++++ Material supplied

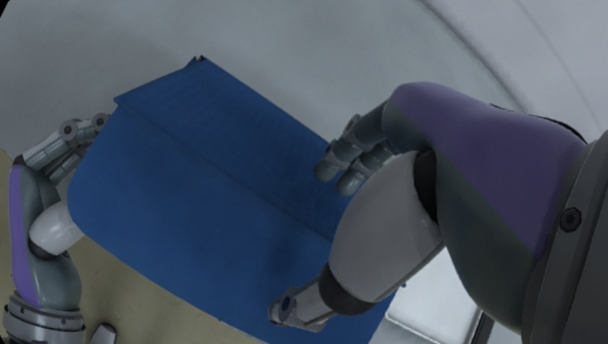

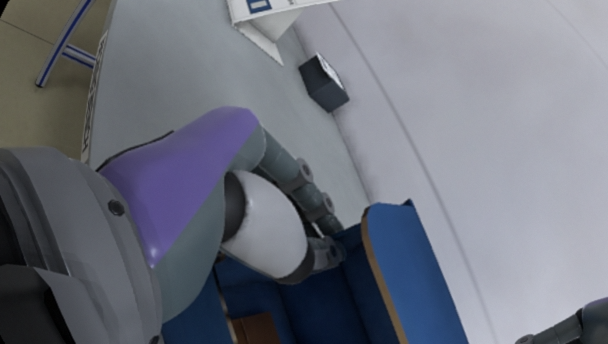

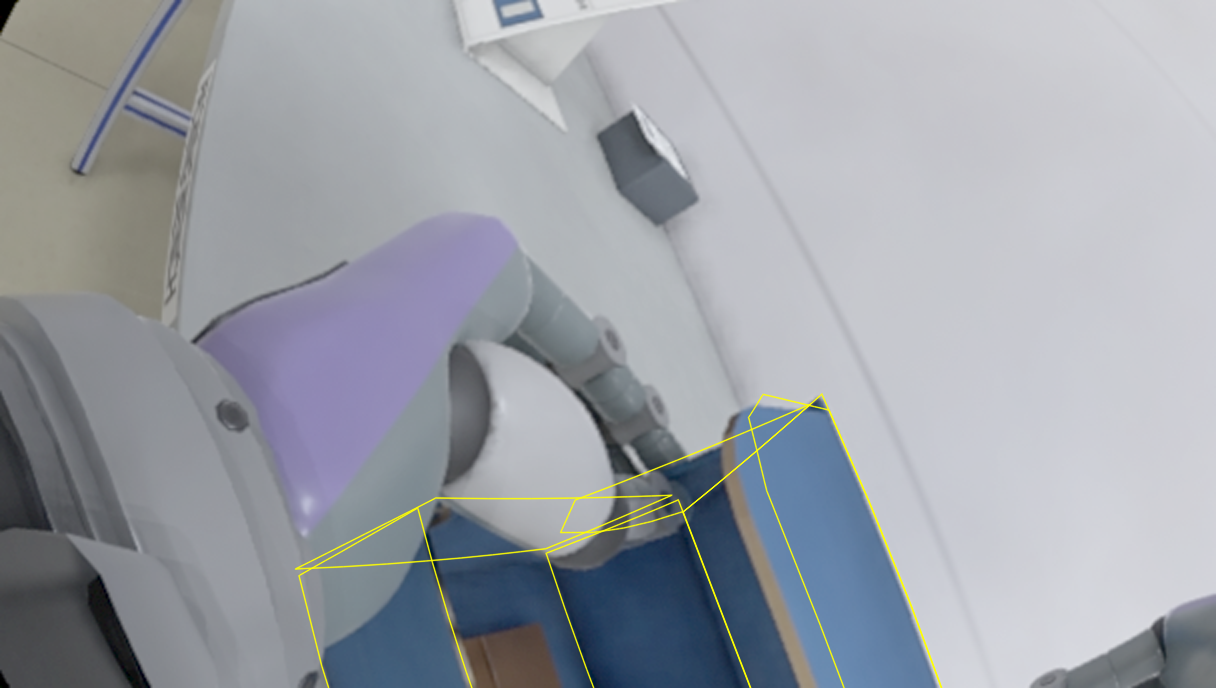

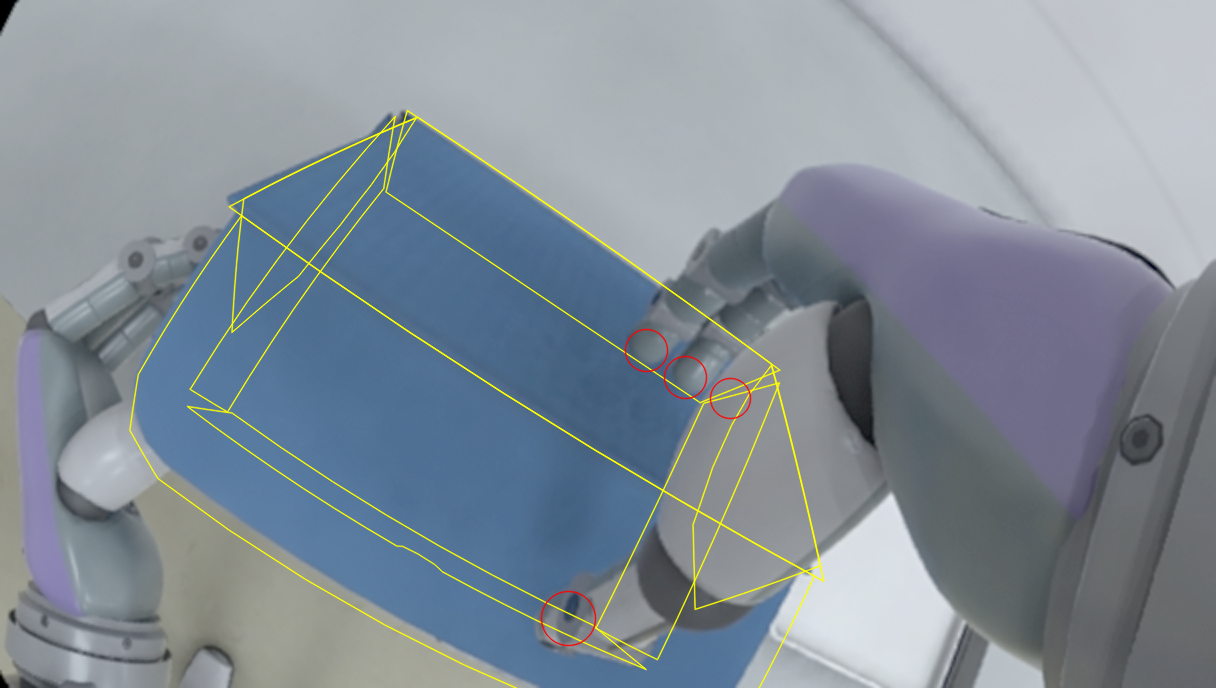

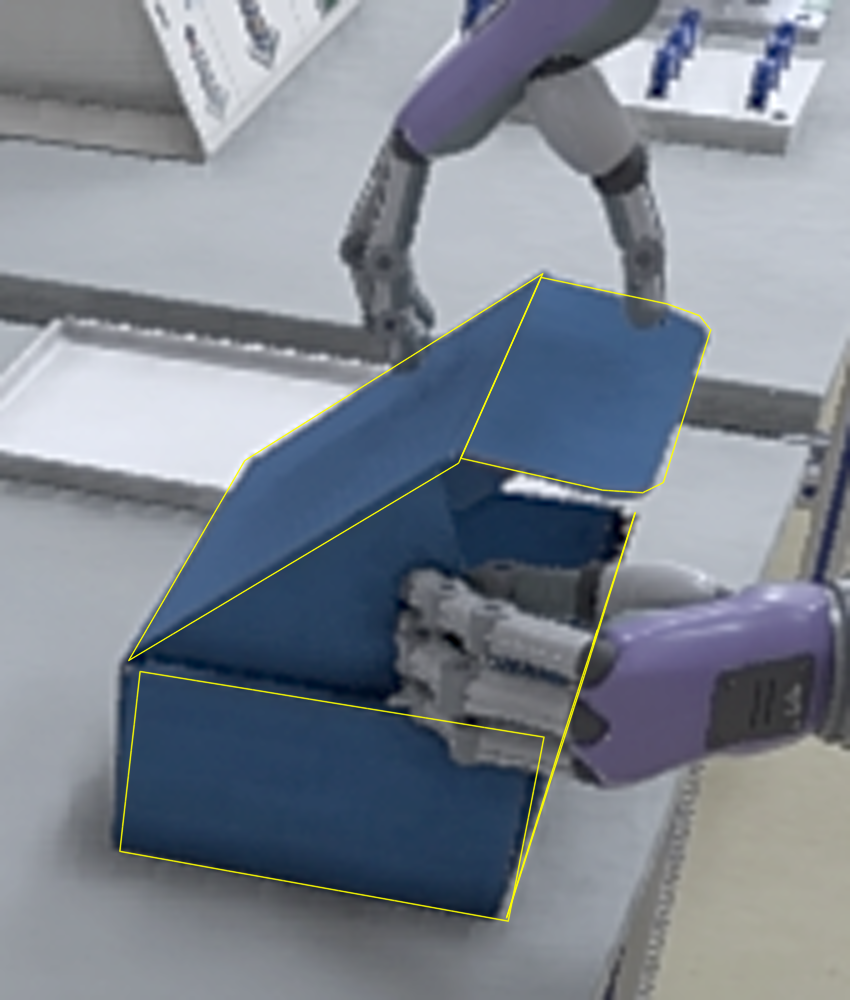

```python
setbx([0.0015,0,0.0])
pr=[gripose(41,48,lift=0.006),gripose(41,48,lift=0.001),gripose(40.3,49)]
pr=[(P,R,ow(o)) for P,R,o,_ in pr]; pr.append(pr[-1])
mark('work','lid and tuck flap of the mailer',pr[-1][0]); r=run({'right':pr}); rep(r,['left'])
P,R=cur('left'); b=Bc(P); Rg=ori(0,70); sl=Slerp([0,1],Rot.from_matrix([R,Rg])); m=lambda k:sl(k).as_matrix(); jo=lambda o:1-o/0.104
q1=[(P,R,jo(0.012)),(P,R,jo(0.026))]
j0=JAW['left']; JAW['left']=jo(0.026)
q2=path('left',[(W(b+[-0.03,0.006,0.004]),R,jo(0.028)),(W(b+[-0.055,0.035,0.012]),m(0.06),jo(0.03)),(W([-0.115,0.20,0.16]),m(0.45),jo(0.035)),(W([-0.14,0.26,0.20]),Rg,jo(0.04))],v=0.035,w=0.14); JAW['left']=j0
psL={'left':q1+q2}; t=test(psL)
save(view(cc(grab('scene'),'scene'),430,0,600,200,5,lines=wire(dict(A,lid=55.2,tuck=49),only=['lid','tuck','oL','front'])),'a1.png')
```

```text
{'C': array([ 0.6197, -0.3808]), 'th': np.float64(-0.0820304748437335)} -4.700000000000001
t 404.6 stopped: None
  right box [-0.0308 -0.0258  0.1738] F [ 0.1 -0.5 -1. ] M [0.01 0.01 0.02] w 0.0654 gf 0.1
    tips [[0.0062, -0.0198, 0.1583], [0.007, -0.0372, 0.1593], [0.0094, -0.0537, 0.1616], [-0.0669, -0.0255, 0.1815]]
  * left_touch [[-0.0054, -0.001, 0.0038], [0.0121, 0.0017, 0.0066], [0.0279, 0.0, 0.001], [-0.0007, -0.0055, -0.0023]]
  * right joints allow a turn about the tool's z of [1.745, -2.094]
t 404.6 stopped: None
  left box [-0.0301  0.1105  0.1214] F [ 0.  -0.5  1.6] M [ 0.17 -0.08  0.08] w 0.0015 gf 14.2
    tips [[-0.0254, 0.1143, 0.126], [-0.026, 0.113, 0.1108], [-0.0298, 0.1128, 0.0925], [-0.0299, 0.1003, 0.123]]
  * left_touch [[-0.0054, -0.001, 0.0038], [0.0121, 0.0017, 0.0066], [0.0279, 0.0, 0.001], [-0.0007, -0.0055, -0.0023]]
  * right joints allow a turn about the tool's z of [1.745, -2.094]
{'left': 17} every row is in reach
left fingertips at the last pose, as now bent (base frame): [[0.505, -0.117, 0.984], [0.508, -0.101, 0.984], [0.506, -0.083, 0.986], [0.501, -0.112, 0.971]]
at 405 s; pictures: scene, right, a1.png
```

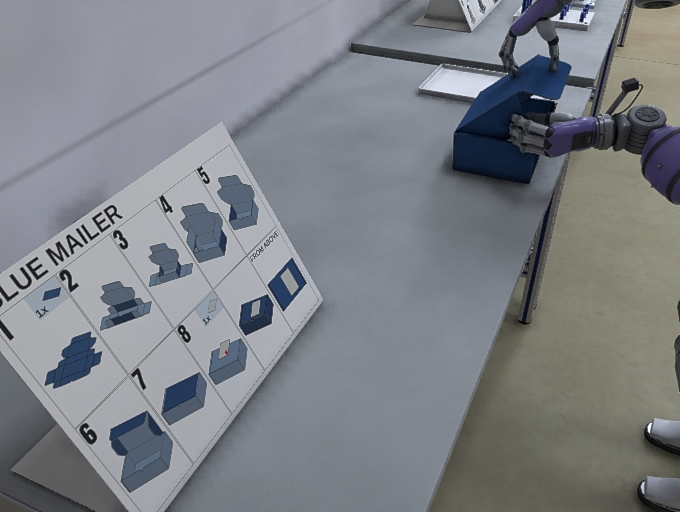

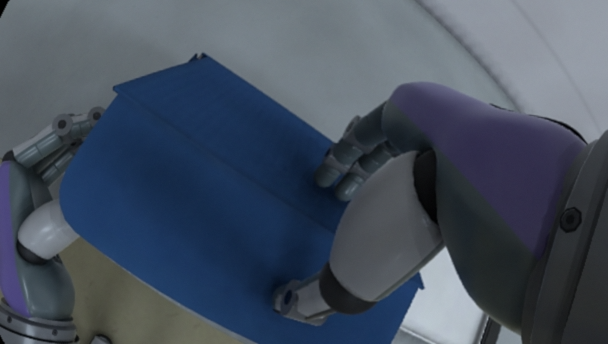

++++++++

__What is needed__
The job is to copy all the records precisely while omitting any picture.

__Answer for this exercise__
```python
setbx([0.0015,0,0.0])
pr=[gripose(41,48,lift=0.006),gripose(41,48,lift=0.001),gripose(40.3,49)]
pr=[(P,R,ow(o)) for P,R,o,_ in pr]; pr.append(pr[-1])
mark('work','lid and tuck flap of the mailer',pr[-1][0]); r=run({'right':pr}); rep(r,['left'])
P,R=cur('left'); b=Bc(P); Rg=ori(0,70); sl=Slerp([0,1],Rot.from_matrix([R,Rg])); m=lambda k:sl(k).as_matrix(); jo=lambda o:1-o/0.104
q1=[(P,R,jo(0.012)),(P,R,jo(0.026))]
j0=JAW['left']; JAW['left']=jo(0.026)
q2=path('left',[(W(b+[-0.03,0.006,0.004]),R,jo(0.028)),(W(b+[-0.055,0.035,0.012]),m(0.06),jo(0.03)),(W([-0.115,0.20,0.16]),m(0.45),jo(0.035)),(W([-0.14,0.26,0.20]),Rg,jo(0.04))],v=0.035,w=0.14); JAW['left']=j0
psL={'left':q1+q2}; t=test(psL)
save(view(cc(grab('scene'),'scene'),430,0,600,200,5,lines=wire(dict(A,lid=55.2,tuck=49),only=['lid','tuck','oL','front'])),'a1.png')
```

```text
{'C': array([ 0.6197, -0.3808]), 'th': np.float64(-0.0820304748437335)} -4.700000000000001
t 404.6 stopped: None
  right box [-0.0308 -0.0258  0.1738] F [ 0.1 -0.5 -1. ] M [0.01 0.01 0.02] w 0.0654 gf 0.1
    tips [[0.0062, -0.0198, 0.1583], [0.007, -0.0372, 0.1593], [0.0094, -0.0537, 0.1616], [-0.0669, -0.0255, 0.1815]]
  * left_touch [[-0.0054, -0.001, 0.0038], [0.0121, 0.0017, 0.0066], [0.0279, 0.0, 0.001], [-0.0007, -0.0055, -0.0023]]
  * right joints allow a turn about the tool's z of [1.745, -2.094]
t 404.6 stopped: None
  left box [-0.0301  0.1105  0.1214] F [ 0.  -0.5  1.6] M [ 0.17 -0.08  0.08] w 0.0015 gf 14.2
    tips [[-0.0254, 0.1143, 0.126], [-0.026, 0.113, 0.1108], [-0.0298, 0.1128, 0.0925], [-0.0299, 0.1003, 0.123]]
  * left_touch [[-0.0054, -0.001, 0.0038], [0.0121, 0.0017, 0.0066], [0.0279, 0.0, 0.001], [-0.0007, -0.0055, -0.0023]]
  * right joints allow a turn about the tool's z of [1.745, -2.094]
{'left': 17} every row is in reach
left fingertips at the last pose, as now bent (base frame): [[0.505, -0.117, 0.984], [0.508, -0.101, 0.984], [0.506, -0.083, 0.986], [0.501, -0.112, 0.971]]
at 405 s; pictures: scene, right, a1.png
```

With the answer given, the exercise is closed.